On May 14, 2024, the Company and Paragon entered into (i) a license agreement (the “SPY001 License Agreement”), pursuant to which Paragon granted the Company a royalty-bearing, world-wide, exclusive license to develop, manufacture, commercialize or otherwise exploit certain antibodies and products targeting α4ß7 integrin and (ii) a license agreement (the “SPY002 License Agreement” and, together with the SPY001 License Agreement, the “License Agreements”), pursuant to which Paragon granted the Company a royalty-
bearing, world-wide, exclusive license to develop, manufacture, commercialize or otherwise exploit certain licensed antibodies and products targeting TL1A, respectively.
Under the terms of each License Agreement, the Company is obligated to pay Paragon up to $22.0 million based on specific development, regulatory and clinical milestones for each licensed research program, including a $1.5 million fee for nomination of a development candidate, as applicable, and a further milestone payment of $2.5 million upon the first dosing of a human patient in a Phase 1 trial.
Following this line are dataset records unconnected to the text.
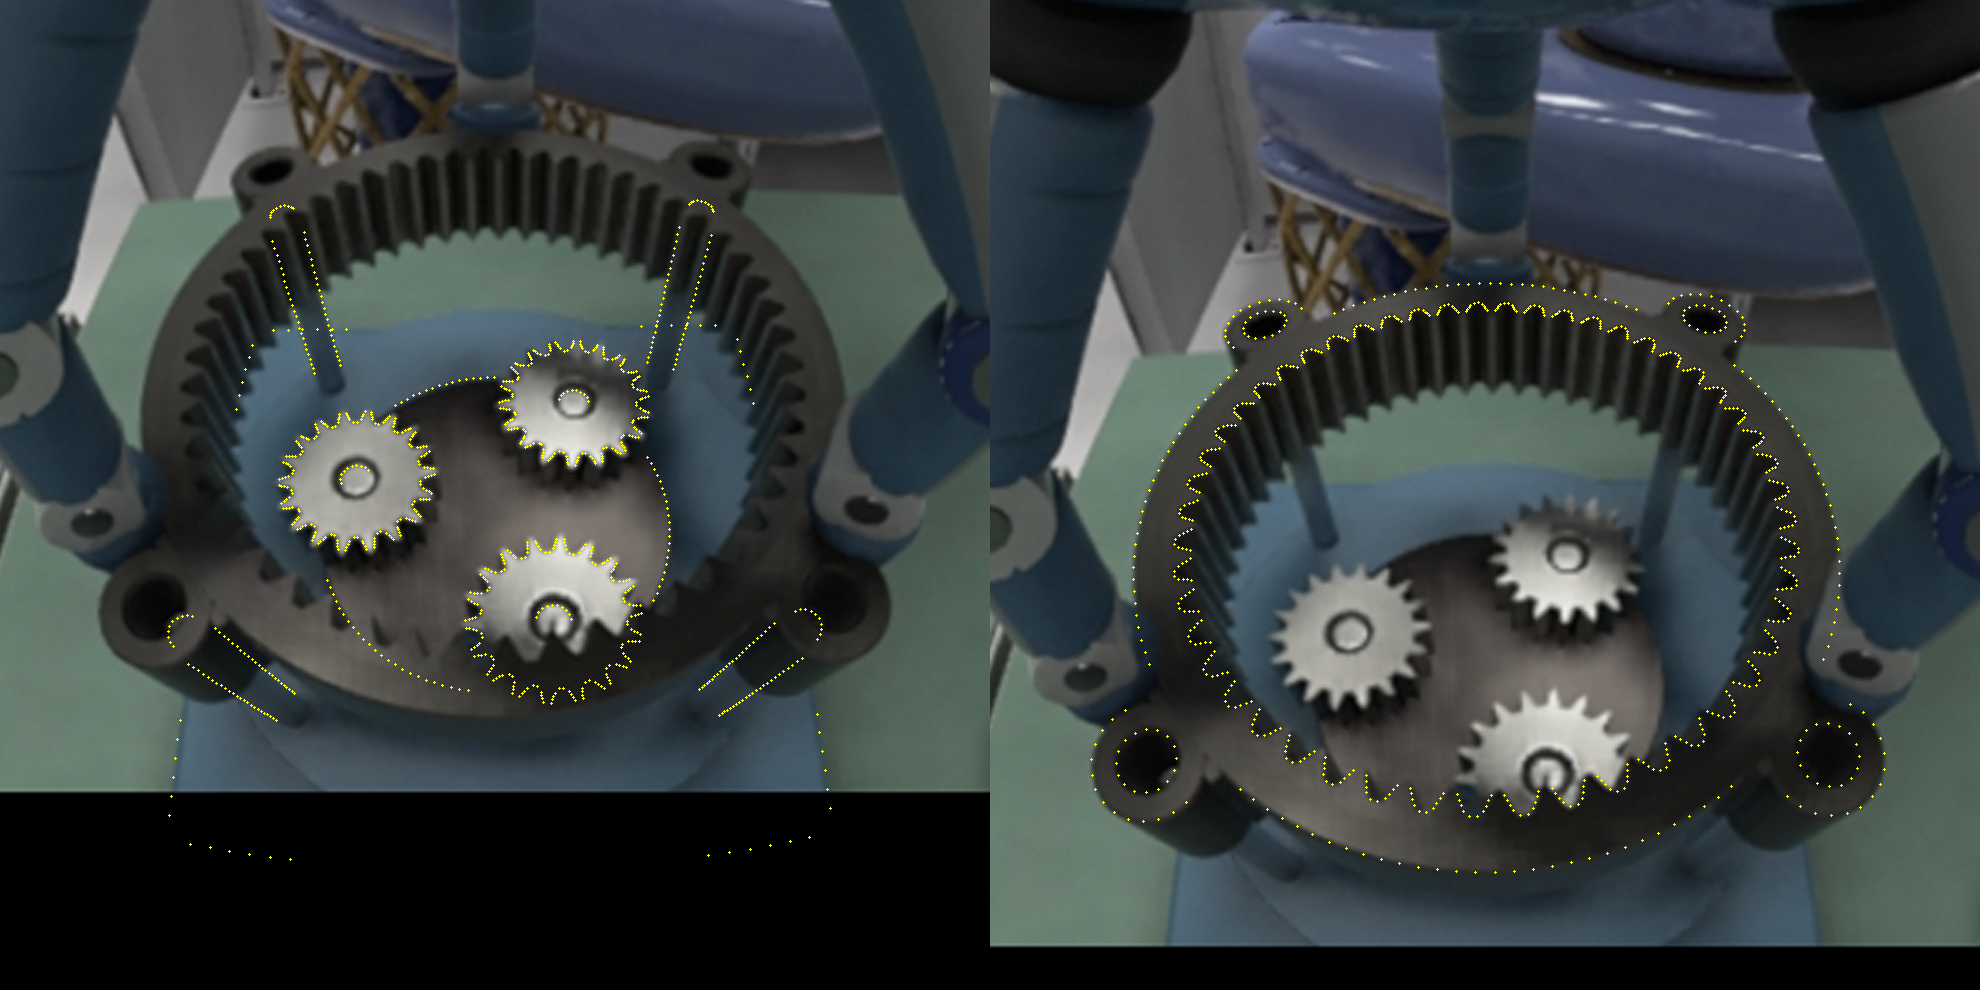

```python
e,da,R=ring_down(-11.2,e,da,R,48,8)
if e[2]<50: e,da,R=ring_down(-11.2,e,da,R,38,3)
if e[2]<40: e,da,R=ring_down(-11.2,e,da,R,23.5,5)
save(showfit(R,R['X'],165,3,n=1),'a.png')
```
In addition, the following summarizes other key terms of each License Agreement:
Paragon will provide the Company with an exclusive license to its patents covering the related antibody, the method of use and its method of manufacture.
Paragon will not conduct any new campaigns that generate anti-α4ß7 or anti-TL1A monospecific antibodies for at least 5 years.
The Company will pay Paragon a low single-digit percentage royalty for single antibody products and a mid single-digit percentage royalty for products containing more than one antibody from Paragon.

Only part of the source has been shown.